Long Cast Advisers Q3 2025 Commentary
Dear Partners & Friends:
I hope this finds you well and enjoying the week of Thanksgiving vibe and the crisp November air. For the 3Q25 quarter (ended September 30, 2025), cumulative net returns improved 4%. Year to date cumulative net returns through quarter-end remain slightly negative and significantly trail the related indices. Since inception in November 2015 through quarter end, LCA has returned a cumulative 266% net of fees, or 14% CAGR. As a backdrop to returns, on a cumulative net basis since inception, we comfortably exceed three widely used representative indices for passive small company investing: The Russell 2000 Index, the iShares US MicroCap ETF and the iShares SmallCap EAFE (ex-N. Am) ETF. Past performance is no guarantee of future results. Individual account returns may vary.
Long Cast exists to provide long-term, and patient, investing in well-researched and well-understood small- and micro-cap companies that can grow over time, with an eye on returning 15% annualized (aka“five year doubles”). Our clients are educated investors who want an alternative to the indices, which are overly represented by unprofitable, speculative and occasionally scammy companies. That the small and micro-cap indices outperformed in 3Q25 on the strength of unprofitable, speculative and occasionally scammy companies is a sign of an“easy money” attitude that can ensnare investors in return chasing traps. I am grateful to have aligned clients who appreciate our long-term and differentiated strategy as well as our transparent and fee-flexible SMA platform.
Portfolio UpdateRSSS and MAMA were the biggest contributors to returns in 3Q25. PDEX and CCRD were the largest detractors. We monetized a large portion of our CCRD following its announced sale to Euronet Worldwide, and as a result there are substantial recognized portfolio gains this tax year, 99% of which are long term. If yours is a taxable account, please take note.
The decline in PDEX offered an opportunity to add to our position, and also offers some unique insights about small cap investing. Like some successful small companies, Pro-Dex has a high customer concentration, over 70% to a single customer. This causes concerns for sure, but for a small company, this is sometimes how they grow into big companies; we shouldn't fear the very thing that girds the foundations of success. A lot depends on the situation but to invest in this space, it's critical to understand a few layers deeper than the superficial.

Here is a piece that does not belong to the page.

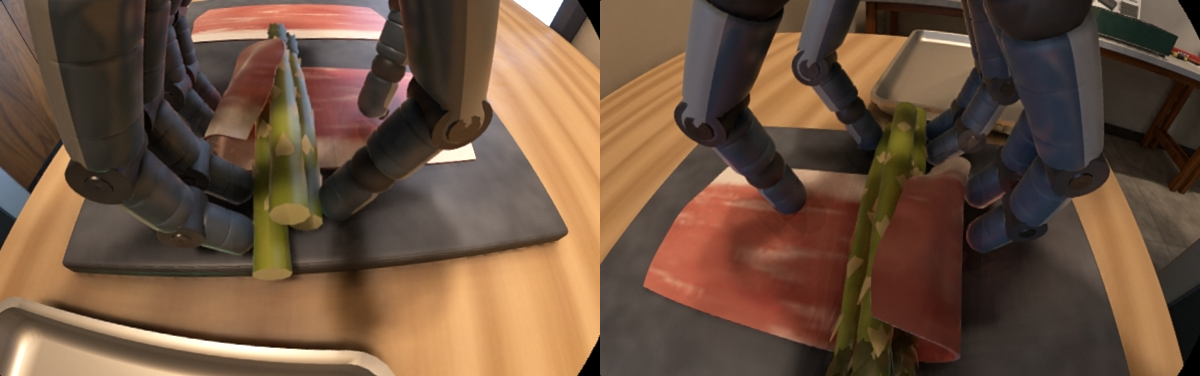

In this case, the customer is a tier one medical device company that has a long relationship with PDEX, which supplies a specialty orthopedic tool under a contract that expires in 2025. The contract has been renewed in previous years and there's little to suggest it won't be renewed again. However, announcements by Johnson and Johnson to spin off its DePuy Synthes orthopedics business, and Stryker's to sell its related spinal implant business, implies industry changes are afoot. I am no orthopedic med-device expert, but I think these actions infer that procedures are plateauing. Meanwhile, these and other companies are growing investments in robotic surgical platforms, which offer bigger scale to the winner and also addresses the underlying problem of the uneven distribution of orthopedic surgeons.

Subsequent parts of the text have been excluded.